XboxHacker BBS
 
*
Welcome, Guest. Please login or register.
Did you miss your activation email?
May 24, 2013, 12:34:20 PM


Login with username, password and session length


Pages: 1
  Print  
Author Topic: HD Loader  (Read 4690 times)
neonpolaris
Xbox Hacker
*****
Posts: 1051


View Profile
« on: January 27, 2009, 12:40:58 PM »

A couple weeks ago, a team released info for looks like a dvd-rom emulator for the Wii that reads images off of a hard drive.
http://www.engadget.com/2009/01/16/matrix-wiizii-mod-hooks-to-external-sata-hdd-for-speedy-iso-load/

Now, I'm not saying it would be trivial, but would it be technically possible to make such a thing for the 360?  Considering how pretty much everything about the drives firmwares are understood, what other major roadblocks would there be?
Logged

Arakon
Administrator
Xbox Hacker
*****
Posts: 6925


View Profile
« Reply #1 on: January 27, 2009, 12:55:38 PM »

it is possible to do, but not without a major hardware addon.
also, the wiizii is not confirmed to be real so far, with the matrix team being "gone" for months already and no official confirmation or info from them.
Logged

I do NOT give support by email, PM, ICQ or whatever. Anyone annoying me that way will have his balls removed. With a rusty butterknife. Slowly.

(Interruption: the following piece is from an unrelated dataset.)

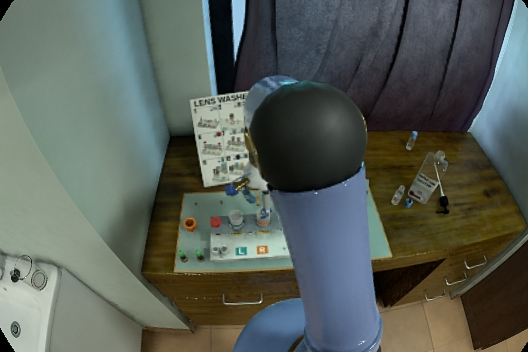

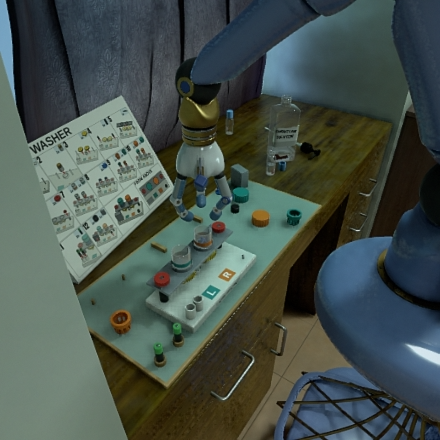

And I'll enjoy doing it.
gigabite
Xbox Hacker
*****
Posts: 3089


.: Xplode Mods :.


View Profile WWW
« Reply #2 on: January 27, 2009, 07:57:09 PM »

I know this has been discussed previously etc...but how major and why more info, would a vulnerable box be needed ?

I hope the WiiZii gets released pls pls pls, FLatMii sucks

gigabite
« Last Edit: January 27, 2009, 07:58:56 PM by gigabite » Logged



.ISO  - he's a wannabe ... feel part of "t3h sc33n" yet ? QQ

coming 2009
neonpolaris
Xbox Hacker
*****
Posts: 1051


View Profile
« Reply #3 on: January 27, 2009, 11:46:49 PM »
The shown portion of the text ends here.